Attempts to organise
outside ward committees often meet with violent reprisals. Abahlali
baseMjondolo, a shack-dwellers’ movement based in Durban and Cape Town, has
found itself subjected to a progamme of political assassinations, police violence,
and violent eviction. At least two of the settlements in which it is active
have been renamed “Marikana”. Abahlali is the target of violence not simply
because it calls out the state’s abject failure to respond adequately to the
needs of people living in informal settlements, but because it does so outside
the processes and institutions of “participation”, and because it refuses to
allow those process and institutions to channel and dissipate its grievances.
It is therefore necessary
to ask whether post-Apartheid politics really permits extra-institutional
dissent at all. If it does not (and I would argue that Marikana reveals that
the costs of dissent are very high indeed), then the value of participation is itself
questionable, because participation is only meaningful if it is an active
choice to shape the terms of social and political engagement, rather than a
reluctant obeisance to the existing distribution of political power.
Third, there is
inequality.

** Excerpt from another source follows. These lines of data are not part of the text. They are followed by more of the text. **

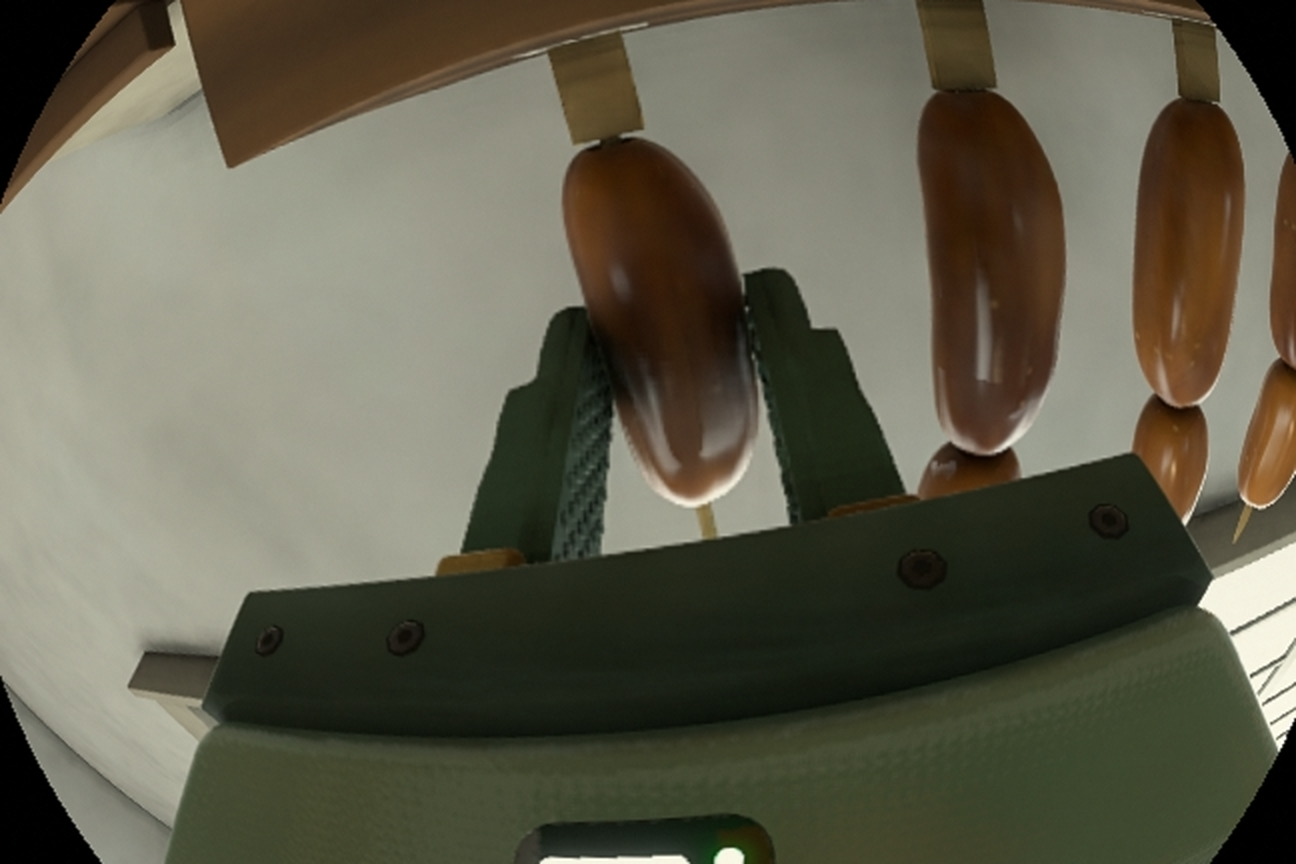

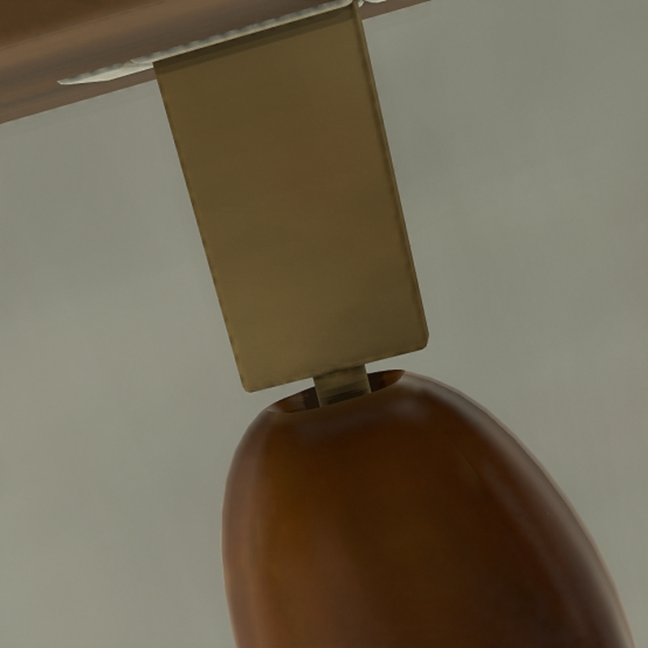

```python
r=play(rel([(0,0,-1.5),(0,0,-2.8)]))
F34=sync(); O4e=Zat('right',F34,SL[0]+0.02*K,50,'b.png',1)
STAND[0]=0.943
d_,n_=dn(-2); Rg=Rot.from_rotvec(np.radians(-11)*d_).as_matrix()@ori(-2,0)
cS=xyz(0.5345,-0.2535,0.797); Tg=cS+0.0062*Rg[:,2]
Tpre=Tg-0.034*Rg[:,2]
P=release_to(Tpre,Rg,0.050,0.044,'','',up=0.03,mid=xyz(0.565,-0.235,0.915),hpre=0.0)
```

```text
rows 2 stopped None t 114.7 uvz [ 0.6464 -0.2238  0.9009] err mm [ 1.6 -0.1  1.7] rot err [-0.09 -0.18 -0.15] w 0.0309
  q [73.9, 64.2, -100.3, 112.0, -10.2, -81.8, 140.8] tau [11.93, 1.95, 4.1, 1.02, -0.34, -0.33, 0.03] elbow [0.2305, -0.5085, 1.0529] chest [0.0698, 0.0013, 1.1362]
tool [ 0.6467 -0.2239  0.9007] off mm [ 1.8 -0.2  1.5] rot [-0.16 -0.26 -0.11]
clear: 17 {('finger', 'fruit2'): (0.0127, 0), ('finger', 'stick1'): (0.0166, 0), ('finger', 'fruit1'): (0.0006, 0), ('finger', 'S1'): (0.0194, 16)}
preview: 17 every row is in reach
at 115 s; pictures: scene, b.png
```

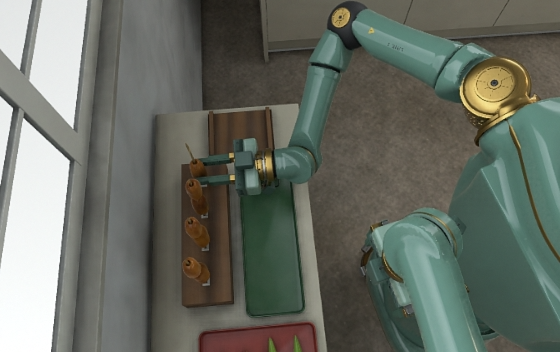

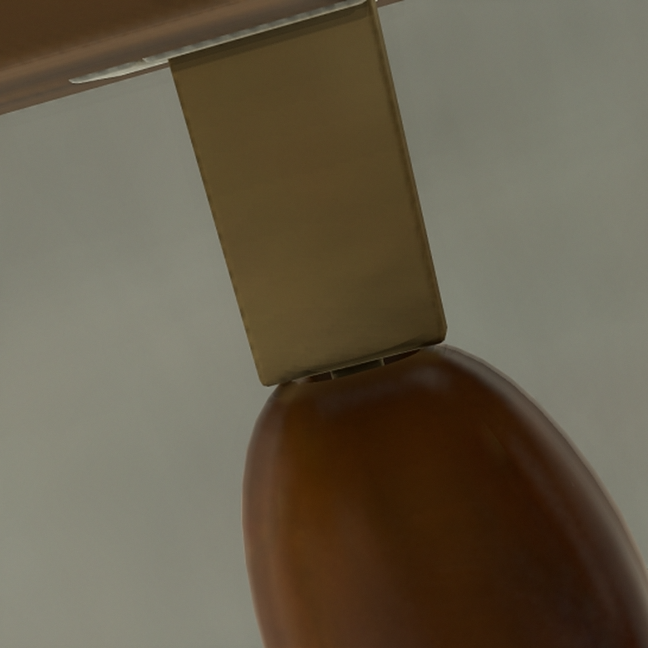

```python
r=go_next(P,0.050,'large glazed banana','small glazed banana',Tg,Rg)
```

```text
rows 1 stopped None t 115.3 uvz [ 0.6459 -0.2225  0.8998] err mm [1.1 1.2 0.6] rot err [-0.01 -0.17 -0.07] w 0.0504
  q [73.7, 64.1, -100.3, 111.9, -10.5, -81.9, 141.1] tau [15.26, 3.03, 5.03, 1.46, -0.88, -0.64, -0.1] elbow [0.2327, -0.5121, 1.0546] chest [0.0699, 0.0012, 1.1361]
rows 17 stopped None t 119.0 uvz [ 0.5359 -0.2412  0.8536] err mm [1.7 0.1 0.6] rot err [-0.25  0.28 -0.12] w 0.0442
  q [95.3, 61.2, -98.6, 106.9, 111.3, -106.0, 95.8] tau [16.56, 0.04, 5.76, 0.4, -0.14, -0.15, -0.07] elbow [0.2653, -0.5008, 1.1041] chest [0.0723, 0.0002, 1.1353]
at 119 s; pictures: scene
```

The fissures in our political system might not be so serious were
it not for South Africa’s worsening and deep-seated structural inequality.
Although absolute poverty has been reduced since 1994, inequality has
increased. In any case, about half of the population is living at or below the
poverty line.
At the core of inequality
is the state’s failure to imagine, much less implement, an economic alternative
that is capable of making any dent in inequality. As Hein Marais has argued, in
his path-breaking Limits To Change: The Political Economy of Transition, and as
Brazil, India, Korea and Indonesia have all shown, economic alternatives that
protect and grow labour-intensive secondary and tertiary industries are
possible. However, South Africa remains a model of economic orthodoxy – a low
growth, low inflation, high interest rate, high unemployment economy, which is
over-reliant on agriculture and extractive industry.
Beyond this, we must also
consider the increasing prominence of legal resolutions to political disputes.
The law is a powerful political resource. But reliance on juridical processes
will not in itself bring about the kind of transformation we need. Juridical
forms – like Commissions of Inquiry - have their uses. The construction of the
body of evidence generated by the Marikana Commission was clearly valuable.
Whatever its report ultimately says, many of the facts the Commission unearthed
speak for themselves. But the Commission had its limitations. Its habit of
approaching its task like a trial court saw it dawdle for over a year, made it
astonishingly expensive and provided few opportunities for the families of the
deceased to obtain the kind of victim-centered restorative justice the
Commission said it was aiming to provide.
Finally, there are important
lessons for civil society. Civil society organisations must recognise the
limits of their political role, lest, in claiming to speak “for” the poor,
rather than “with” them, they replicate the kind of “exclusion by
representation” felt by the miners who rejected their unions at Marikana.
Dissent, in the form of
political action initiated outside formal institutions by formations of the
poor themselves, is the most vital source of social transformation in
contemporary South Africa. Civil society must expand and protect the spaces in
which the poor can act for themselves – spaces like that so brutally shut down
at Marikana. Poor peoples’ movements do not need to be interpreted, represented
or mobilised by civil society organisations. They can do that on their own.
What they do need is strategic support to amplify their voices in a way that
disrupts the complacency which has settled over the post-Apartheid political
class. Marikana teaches us that to “represent” the poor; or to encourage them
to “participate” on terms other than those chosen for themselves, is often to
replicate the kind of political deficits that have led to their exclusion from
so many of the benefits of post-Apartheid constitutional democracy.